Posted by on Oct 27, 2014 in Parenting on a Daily Basis, Parents are People, Too | 0 comments


One of my cats frequently chases her tail. She stares at it as she would a bird or a chipmunk, and when she thinks the moment is right, she pounces. Her prey always slips out from under her paw just when she thinks she’s got it, and she’ll often turn in circles of pursuit three, four or more times in rapid succession to see if she can catch up with it. Then she rests before trying again.

My husband thinks Spaghetti chases her tail because she doesn’t understand the nature of the thing always following her. But of our two cats, Spaghetti is “the smart one.” I’ve long maintained that she knows exactly what she’s chasing, but she keeps pouncing on her own tail because it’s just so much darn fun.

I’m glad my cat is so skilled at amusing herself. But I do not share her enthusiasm for chasing one’s tail.

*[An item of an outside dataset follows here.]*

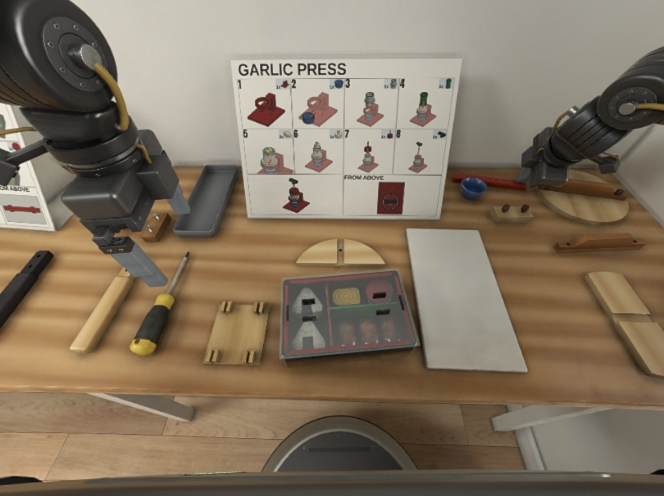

As a human, I am, of course, speaking metaphorically. I don’t literally keep trying to capture my own hindquarters. (If I did, that would be an entirely different blog post. Or perhaps a different blog–or psychiatric state.) But I do feel these days like I am perpetually looking behind me, trying to catch up to what I see there. And I never succeed, so I just keep trying. I suspect I’m not the only one.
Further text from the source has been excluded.